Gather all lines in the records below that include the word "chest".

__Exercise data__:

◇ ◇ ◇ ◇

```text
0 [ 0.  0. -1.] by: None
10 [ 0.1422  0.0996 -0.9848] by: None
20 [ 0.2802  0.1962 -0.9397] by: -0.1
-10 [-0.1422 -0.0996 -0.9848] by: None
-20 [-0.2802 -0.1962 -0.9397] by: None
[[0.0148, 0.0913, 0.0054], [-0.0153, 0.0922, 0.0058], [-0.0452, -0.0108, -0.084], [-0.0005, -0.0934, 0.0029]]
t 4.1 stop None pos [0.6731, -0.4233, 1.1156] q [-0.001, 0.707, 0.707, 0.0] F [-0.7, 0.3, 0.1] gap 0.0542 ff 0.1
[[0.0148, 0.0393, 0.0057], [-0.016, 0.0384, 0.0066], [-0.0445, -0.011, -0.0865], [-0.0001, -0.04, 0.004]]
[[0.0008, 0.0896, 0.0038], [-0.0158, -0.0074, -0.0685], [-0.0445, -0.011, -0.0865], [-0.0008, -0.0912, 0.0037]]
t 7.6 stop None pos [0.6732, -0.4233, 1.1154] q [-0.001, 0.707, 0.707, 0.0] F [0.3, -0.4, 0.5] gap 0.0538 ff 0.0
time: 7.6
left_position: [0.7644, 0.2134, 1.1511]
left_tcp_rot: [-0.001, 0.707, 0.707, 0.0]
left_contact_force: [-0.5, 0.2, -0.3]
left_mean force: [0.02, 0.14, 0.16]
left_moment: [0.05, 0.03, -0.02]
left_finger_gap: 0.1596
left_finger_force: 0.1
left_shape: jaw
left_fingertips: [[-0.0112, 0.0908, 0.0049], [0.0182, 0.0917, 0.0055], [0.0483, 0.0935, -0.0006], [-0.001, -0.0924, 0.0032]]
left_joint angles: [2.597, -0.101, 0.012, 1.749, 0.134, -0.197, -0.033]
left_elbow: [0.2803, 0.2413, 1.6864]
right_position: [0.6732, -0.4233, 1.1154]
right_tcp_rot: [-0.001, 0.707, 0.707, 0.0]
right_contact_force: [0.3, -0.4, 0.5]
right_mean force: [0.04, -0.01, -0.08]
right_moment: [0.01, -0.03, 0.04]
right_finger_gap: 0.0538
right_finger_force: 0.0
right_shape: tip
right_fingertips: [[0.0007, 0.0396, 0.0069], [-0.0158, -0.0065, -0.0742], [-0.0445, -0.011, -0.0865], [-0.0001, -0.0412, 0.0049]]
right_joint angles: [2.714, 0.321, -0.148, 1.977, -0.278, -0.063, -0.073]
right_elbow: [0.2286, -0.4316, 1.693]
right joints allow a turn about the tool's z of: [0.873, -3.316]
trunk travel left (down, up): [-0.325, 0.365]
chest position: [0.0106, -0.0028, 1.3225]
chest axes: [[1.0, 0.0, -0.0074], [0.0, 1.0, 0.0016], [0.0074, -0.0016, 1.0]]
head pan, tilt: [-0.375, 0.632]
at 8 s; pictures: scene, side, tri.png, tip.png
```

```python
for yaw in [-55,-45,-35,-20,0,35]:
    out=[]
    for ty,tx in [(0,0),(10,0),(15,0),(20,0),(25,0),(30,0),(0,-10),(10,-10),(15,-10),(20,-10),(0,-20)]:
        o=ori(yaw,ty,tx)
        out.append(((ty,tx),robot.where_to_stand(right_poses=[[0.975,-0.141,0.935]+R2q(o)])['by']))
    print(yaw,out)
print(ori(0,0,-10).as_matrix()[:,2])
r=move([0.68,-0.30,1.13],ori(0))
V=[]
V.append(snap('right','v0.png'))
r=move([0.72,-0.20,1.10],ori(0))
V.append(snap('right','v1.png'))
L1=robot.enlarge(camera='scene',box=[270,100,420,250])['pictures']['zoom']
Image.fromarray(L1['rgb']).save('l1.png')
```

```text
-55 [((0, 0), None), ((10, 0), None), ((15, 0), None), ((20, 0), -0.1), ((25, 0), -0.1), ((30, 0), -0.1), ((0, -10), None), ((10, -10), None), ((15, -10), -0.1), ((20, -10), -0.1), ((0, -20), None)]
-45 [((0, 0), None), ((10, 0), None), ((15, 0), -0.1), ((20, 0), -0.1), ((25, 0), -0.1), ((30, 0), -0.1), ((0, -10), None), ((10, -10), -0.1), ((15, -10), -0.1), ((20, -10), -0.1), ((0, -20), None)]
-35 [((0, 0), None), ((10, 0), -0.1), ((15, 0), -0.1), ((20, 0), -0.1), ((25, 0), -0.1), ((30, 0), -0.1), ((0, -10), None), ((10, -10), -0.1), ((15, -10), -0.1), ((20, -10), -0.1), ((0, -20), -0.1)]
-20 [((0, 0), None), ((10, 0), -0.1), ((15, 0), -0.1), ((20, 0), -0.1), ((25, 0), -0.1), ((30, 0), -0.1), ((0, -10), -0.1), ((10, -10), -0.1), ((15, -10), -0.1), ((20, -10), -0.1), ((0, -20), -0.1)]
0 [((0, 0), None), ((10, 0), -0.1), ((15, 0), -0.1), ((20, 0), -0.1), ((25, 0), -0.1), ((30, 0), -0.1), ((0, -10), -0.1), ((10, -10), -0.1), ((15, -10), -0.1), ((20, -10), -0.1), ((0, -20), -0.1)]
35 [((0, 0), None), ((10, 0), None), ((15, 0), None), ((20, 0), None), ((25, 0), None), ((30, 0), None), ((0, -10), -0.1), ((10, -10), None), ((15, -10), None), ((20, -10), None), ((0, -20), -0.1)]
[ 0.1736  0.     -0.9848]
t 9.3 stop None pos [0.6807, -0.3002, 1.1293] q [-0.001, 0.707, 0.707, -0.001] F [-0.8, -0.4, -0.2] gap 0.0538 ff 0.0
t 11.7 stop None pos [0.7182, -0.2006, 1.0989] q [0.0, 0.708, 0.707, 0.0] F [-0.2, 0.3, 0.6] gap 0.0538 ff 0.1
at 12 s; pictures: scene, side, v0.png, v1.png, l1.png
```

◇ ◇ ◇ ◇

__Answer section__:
chest position: [0.0106, -0.0028, 1.3225]
chest axes: [[1.0, 0.0, -0.0074], [0.0, 1.0, 0.0016], [0.0074, -0.0016, 1.0]]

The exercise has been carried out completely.